Some investors and analysts worry that foreign exchange could become the next arena in a burgeoning trade conflict between the U.S. and China. China’s yuan has thus far been resilient to the trade spat, but analysts fear a further ratcheting in tensions could drag down both the Chinese currency and a broad range of other Asian currencies.

A JPMorgan Chase & Co. index that tracks expected volatility in emerging-market currencies rose last week to its highest level since February’s market rout. Another JPMorgan metric for major currencies—such as the dollar and euro—continued to fall, suggesting that volatility remains confined to the more sensitive currencies of developing and emerging-market nations.

Investors say one major threat to currency-market stability is the growing trade skirmish between the U.S. and China. Although tensions have eased since earlier this month, when the world’s two largest economies threatened to impose tariffs on billions of dollars of each others’ goods, few expect the calm to last.

Some investors fear that China could retaliate against U.S. protectionist policies by devaluing its currency, which has risen about 10% against the dollar over the past year.

“If China were perceived to be signaling it wanted a weaker yuan…that’s a pretty effective way of offsetting any trade gain the U.S. might try to achieve through tariffs,” said Brad Setser, a senior fellow at the Council on Foreign Relations.

Currencies vulnerable to a yuan devaluation include the South Korean won, Singapore dollar and Thai baht, as well as those of other export-dependent Asian nations, analysts said.

Eswar Prasad, a professor in trade policy at Cornell University, said any effort to devalue the yuan could quickly backfire on China. Its devaluation of the yuan in 2015 sparked a global market selloff and set off a wave of capital outflows that China spent around $1 trillion in reserves trying to halt.

Devaluation “would be a tool that could actually hurt the Chinese a lot more than it would hurt the U.S.,” said Mr.

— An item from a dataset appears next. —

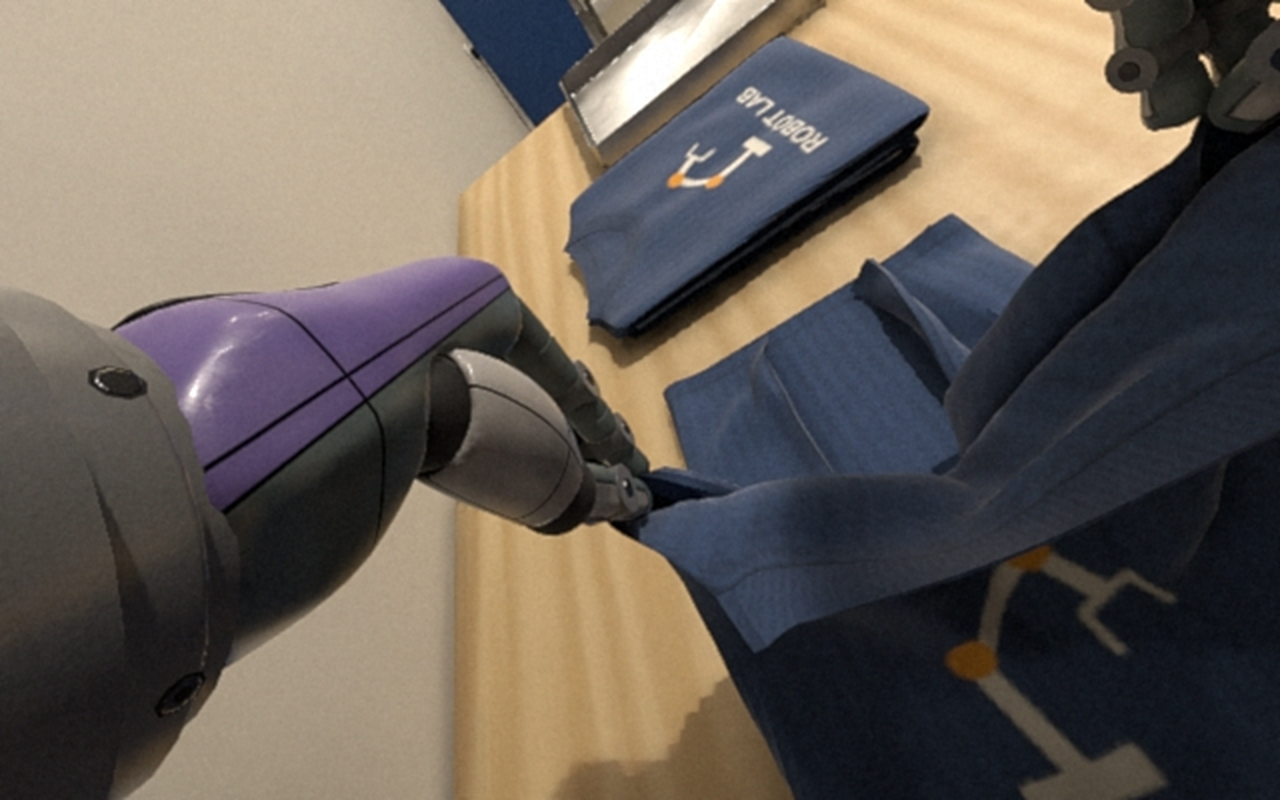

Prasad. “It would really set the Chinese back in terms of what they’re trying to accomplish with financial-market opening.”

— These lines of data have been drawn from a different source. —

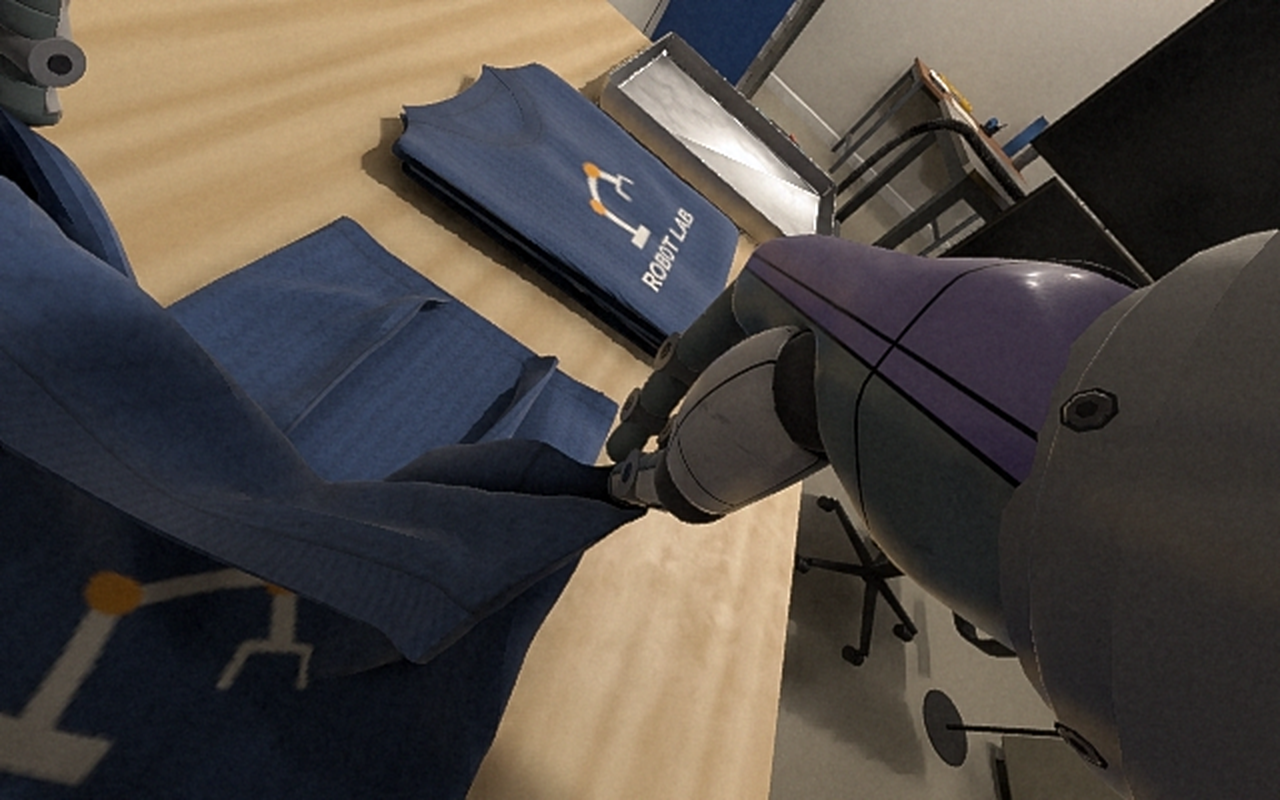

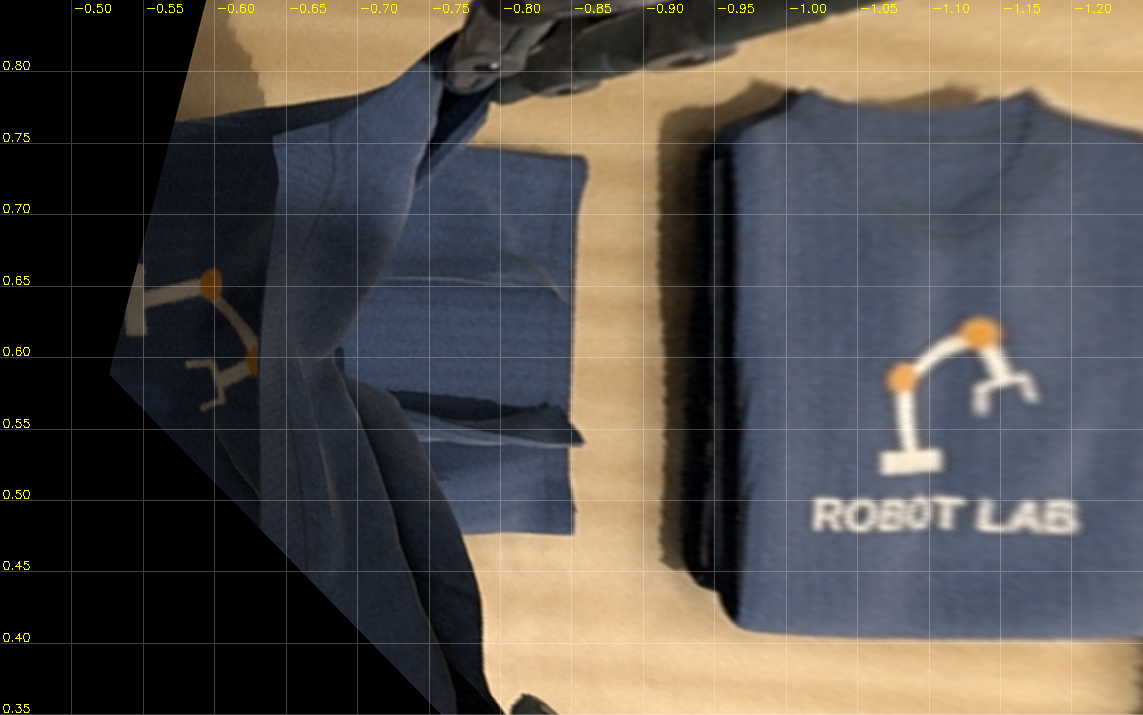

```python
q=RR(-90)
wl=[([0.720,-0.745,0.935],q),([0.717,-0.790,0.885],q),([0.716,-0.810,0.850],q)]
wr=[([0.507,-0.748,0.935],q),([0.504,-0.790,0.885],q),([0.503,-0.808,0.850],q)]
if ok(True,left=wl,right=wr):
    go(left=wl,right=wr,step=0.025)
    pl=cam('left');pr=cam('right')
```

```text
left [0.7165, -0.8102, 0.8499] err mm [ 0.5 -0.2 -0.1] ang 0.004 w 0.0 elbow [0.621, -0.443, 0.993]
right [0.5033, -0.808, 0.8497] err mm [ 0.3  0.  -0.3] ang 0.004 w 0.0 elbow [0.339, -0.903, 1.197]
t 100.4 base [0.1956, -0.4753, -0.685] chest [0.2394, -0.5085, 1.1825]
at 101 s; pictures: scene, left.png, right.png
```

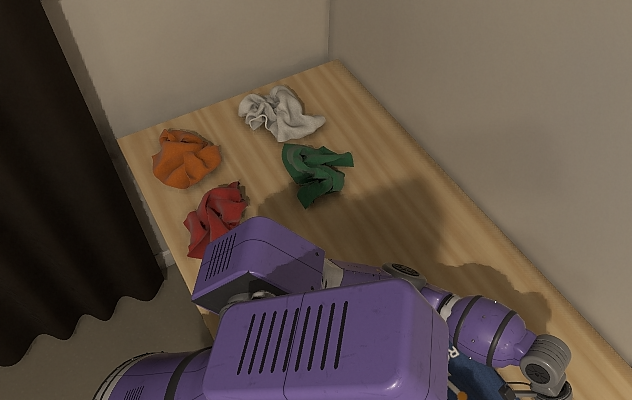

The rise in global policy and trade tensions has roiled other emerging-market currencies. The Russian ruble tumbled 6.8% against the dollar last week after the Trump administration announced new sanctions against government officials and business magnates in Russia. Kazakhstan’s tenge dropped 2.3% against the dollar, highlighting fears that the ruble’s decline will upend trade between the neighboring countries.

Meanwhile, the Turkish lira fell 1.3% last week as the emerging-market volatility sharpened investor concerns over the health of that nation’s economy.

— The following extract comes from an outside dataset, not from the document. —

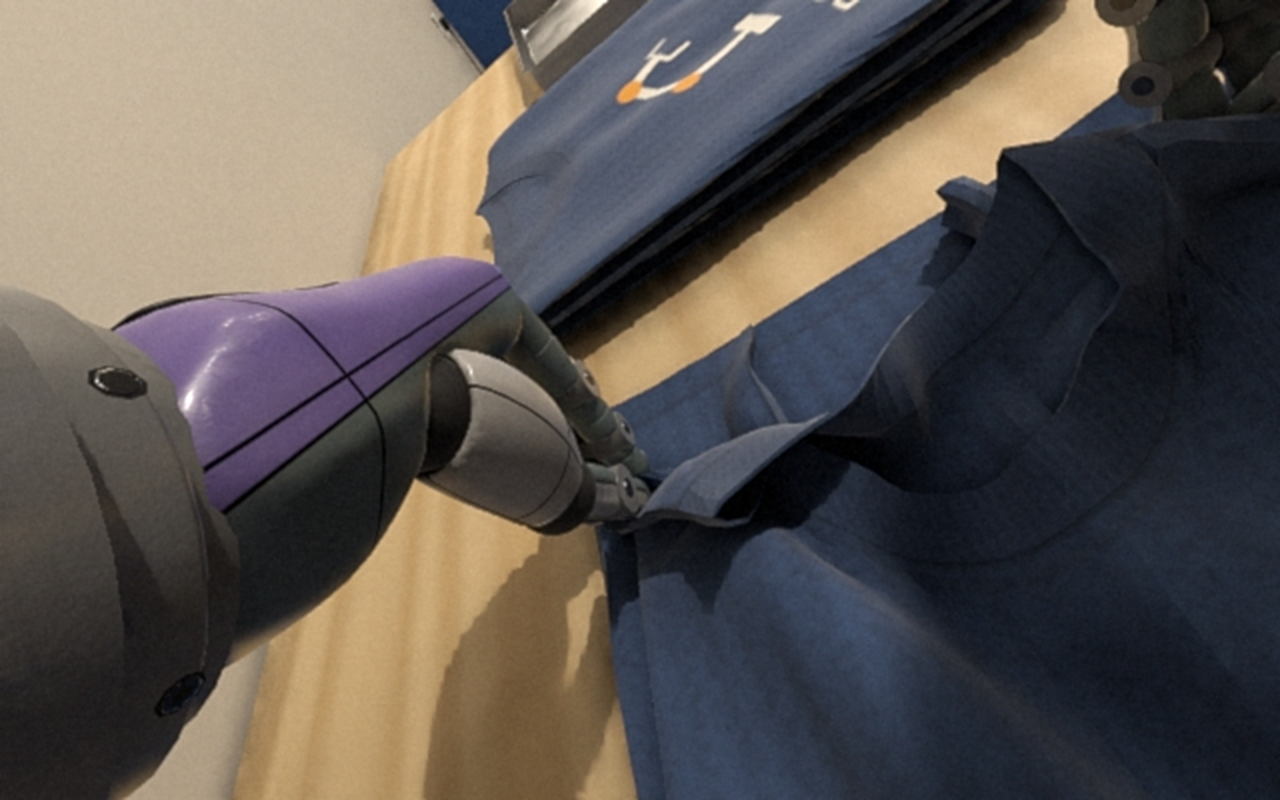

A measure of expected volatility in emerging market currencies has risen.A measure of expected volatility in emerging market currencies has risen.

The declines mark a reversal from a months long rally that took emerging currencies and stocks to multiyear highs, as investors brushed off uncertainties surrounding global trade and politics to focus on strong economic growth in those nations. An MSCI index of emerging-market currencies has gained around 2% this year, while its benchmark emerging-market stock index has risen 1%. That compares with the S&P 500’s 0.7% decline and the Stoxx Europe’s 2.6% fall.

A jump in volatility could also pressure countries whose currencies remain tied to the dollar, such as Saudi Arabia and Qatar. Pegged currencies are often allowed to trade only at a specific rate or within a tight band, and volatility can make upholding those levels more difficult as other factors—such as investor flows in and out of the country—buffet the currency.

Many developing nations linked their currencies to the dollar decades ago in a bid to insulate their economies from volatility. But the dollar’s surge from 2011 to 2016 and a multiyear commodity-price rout forced many countries to cut those ties as they became too expensive to maintain.

In 2014, Russia’s central bank began taking steps to allow the ruble to float freely as the country’s economy came under stress. Countries including Nigeria, Egypt and Kazakhstan have abandoned or loosened their ties to the dollar recently.

“Pegs don’t fare very well in a market that’s volatile,” said Mark McCormick, North American head of foreign exchange strategy at TD Securities. As markets become less stable, “the pegs will be challenged,” he said.